How is it still a spy balloon?

Yeah

And remember I got worked up about this thing that turned out to be

But is it chinese? Was it actually chinese?

I think it was chinese with american technology. So so now all the report

Yeah, like now all the reporting is covering the fact that it had quote american technology on it

Like sacks's point is you could just buy the stuff off the shelves

And if you guys remember around the time that it was discovered

We talked about this

But it wasn't widely covered in the media that there was an upgrade to the

domestic radar system

Where they increased the resolution and the frequency of capture of these radar images

So they were starting to pick up more fine-tuned smaller objects that were otherwise being missed

Including things like little, you know, whether balloons or you know stuff that that otherwise wasn't getting paid attention to

And that this you know balloon may have been the sort of thing that could have been a blip and ignored

In the prior system, but then when they upgraded the system it became a thing and to sacks's point

What's interesting is how it got spun

Into a you know domestic threat

By the chinese

Well, we had this debate on the pod months ago where I was like look this is just this cannot be true

It's just it makes no sense.

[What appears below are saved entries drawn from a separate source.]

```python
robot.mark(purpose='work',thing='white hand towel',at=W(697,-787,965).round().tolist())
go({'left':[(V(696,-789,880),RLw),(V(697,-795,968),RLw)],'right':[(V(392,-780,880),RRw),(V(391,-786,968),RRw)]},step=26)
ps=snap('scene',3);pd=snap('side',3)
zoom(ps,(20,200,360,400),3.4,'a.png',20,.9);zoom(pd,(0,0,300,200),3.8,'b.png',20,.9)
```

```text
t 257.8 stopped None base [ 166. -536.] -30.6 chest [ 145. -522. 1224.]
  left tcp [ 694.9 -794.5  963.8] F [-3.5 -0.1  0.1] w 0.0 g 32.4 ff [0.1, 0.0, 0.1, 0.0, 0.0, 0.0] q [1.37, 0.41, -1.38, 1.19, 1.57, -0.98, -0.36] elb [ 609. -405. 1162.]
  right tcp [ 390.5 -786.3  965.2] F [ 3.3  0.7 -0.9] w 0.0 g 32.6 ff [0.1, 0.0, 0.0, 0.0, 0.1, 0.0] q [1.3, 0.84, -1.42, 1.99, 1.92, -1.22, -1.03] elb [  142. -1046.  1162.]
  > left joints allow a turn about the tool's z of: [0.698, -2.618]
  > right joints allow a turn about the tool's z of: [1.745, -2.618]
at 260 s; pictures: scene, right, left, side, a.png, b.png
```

I mean the chinese have spy satellites

So if they wanted to spy on us, they would just use imaging from space

So then people started speculating. Well, this this

By balloon must have new kinds of equipment, you know new sensors or sound maybe they're trying to collect

Sound patterns make recordings

So in other words over farmland over northern canada and then farmland and yeah

Like there's a lot of interesting stuff to pick up there

Instead of recognizing that the story was completely far-fetched. They had to invent a narrative about why it made sense

And then, you know, if you basically raise any questions whatsoever about this narrative

They you were looked on as if you were like chinese spokesman like a spy or something sacks this this pentagon statement

Came right after tony blinken's visit to china, right?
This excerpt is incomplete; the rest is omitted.